De plannen voor een persleiding kwamen
precies op tijd voor Shell Chemie. Daar werd
zoveel afvalwater verwacht dat Industrieterrein
Moerdijk prompt als beginpunt voor de leiding
werd gekozen. Toen de Wet Verontreiniging
Oppervlaktewater de zuivering van afvalwater
verplicht stelde en daar een prijskaartje
aanhing, brachten Shell en de suikerindustrie
hun vervuiling razendsnel terug tot een
tiende van de oorspronkelijke prognose. De
Afvalwaterpersleiding die speciaal voor hen
was aangelegd, bleek al meteen veel te groot.

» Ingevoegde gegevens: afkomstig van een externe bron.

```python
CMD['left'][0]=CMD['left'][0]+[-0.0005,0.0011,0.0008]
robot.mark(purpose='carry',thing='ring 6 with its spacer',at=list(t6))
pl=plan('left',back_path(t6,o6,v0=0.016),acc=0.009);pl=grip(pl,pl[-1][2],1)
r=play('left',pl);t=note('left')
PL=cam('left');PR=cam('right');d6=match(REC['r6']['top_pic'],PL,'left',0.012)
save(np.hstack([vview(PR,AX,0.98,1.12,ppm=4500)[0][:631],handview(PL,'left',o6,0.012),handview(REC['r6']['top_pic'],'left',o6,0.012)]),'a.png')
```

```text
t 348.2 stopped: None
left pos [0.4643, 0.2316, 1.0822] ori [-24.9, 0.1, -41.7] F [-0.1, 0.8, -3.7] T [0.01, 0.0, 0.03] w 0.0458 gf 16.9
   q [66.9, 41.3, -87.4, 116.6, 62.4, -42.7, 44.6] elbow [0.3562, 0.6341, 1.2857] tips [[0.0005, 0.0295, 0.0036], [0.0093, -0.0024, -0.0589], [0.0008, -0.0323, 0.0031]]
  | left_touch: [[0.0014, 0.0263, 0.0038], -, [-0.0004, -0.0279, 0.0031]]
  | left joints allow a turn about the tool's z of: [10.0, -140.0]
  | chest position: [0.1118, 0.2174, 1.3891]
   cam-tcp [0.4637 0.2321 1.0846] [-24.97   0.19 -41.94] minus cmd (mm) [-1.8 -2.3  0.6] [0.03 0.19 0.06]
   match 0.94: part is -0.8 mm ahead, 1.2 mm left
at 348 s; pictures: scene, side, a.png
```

Gemeenten met eigen zuiveringsplannen
zagen zich gedwongen om die plannen op
te geven en hun afvalwater voortaan via de
Afvalwaterpersleiding af te voeren.
Piepjong maar eeuwenoud
In de loop van de eeuwen zijn de Brabantse
polders samengevoegd tot waterschappen. De
waterschappen werden tot grote waterschappen
gesmeed en in 2004 gingen ze op in het huidige
Waterschap Brabantse Delta. Het nieuwe
waterschap omvat West-Brabant ten westen
van Tilburg en ten zuiden van de Biesbosch.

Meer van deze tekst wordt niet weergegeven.